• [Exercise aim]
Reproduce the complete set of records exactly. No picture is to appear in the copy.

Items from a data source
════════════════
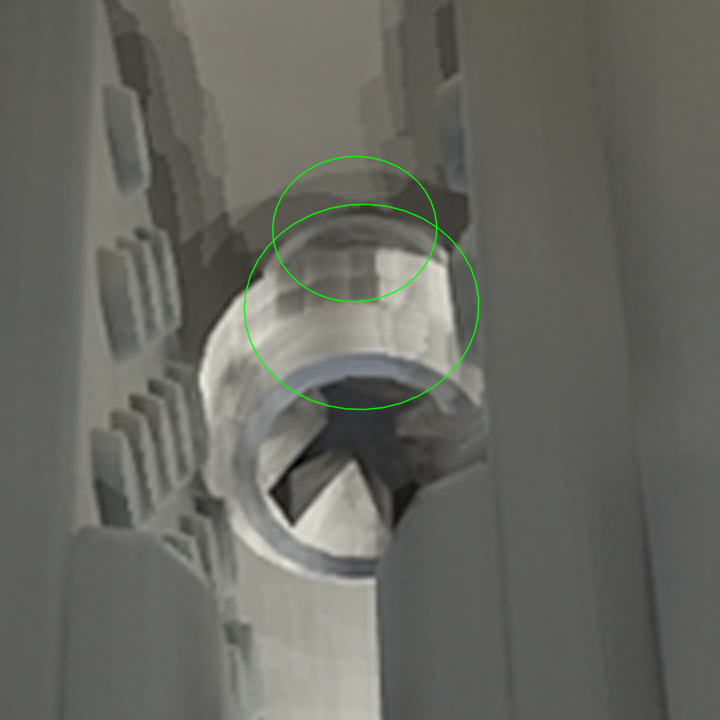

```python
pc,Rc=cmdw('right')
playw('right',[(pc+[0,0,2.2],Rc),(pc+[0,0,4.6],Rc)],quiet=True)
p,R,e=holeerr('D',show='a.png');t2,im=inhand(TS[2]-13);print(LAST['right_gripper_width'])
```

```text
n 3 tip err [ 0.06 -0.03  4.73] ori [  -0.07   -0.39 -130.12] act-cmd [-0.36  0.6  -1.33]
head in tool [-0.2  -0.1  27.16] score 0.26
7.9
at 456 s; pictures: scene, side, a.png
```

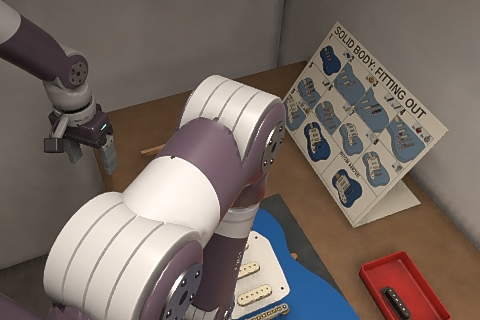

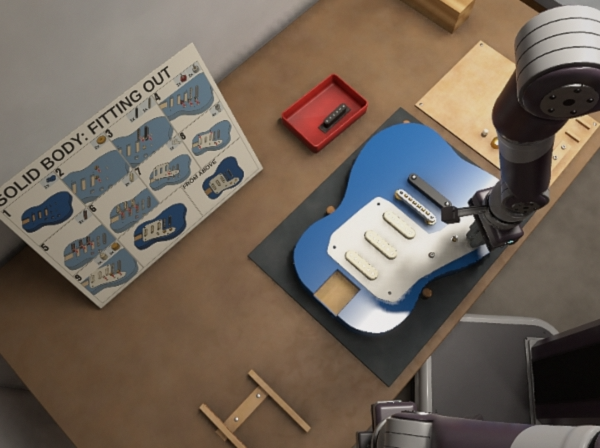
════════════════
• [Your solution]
```python
pc,Rc=cmdw('right')
playw('right',[(pc+[0,0,2.2],Rc),(pc+[0,0,4.6],Rc)],quiet=True)
p,R,e=holeerr('D',show='a.png');t2,im=inhand(TS[2]-13);print(LAST['right_gripper_width'])
```

```text
n 3 tip err [ 0.06 -0.03  4.73] ori [  -0.07   -0.39 -130.12] act-cmd [-0.36  0.6  -1.33]
head in tool [-0.2  -0.1  27.16] score 0.26
7.9
at 456 s; pictures: scene, side, a.png
```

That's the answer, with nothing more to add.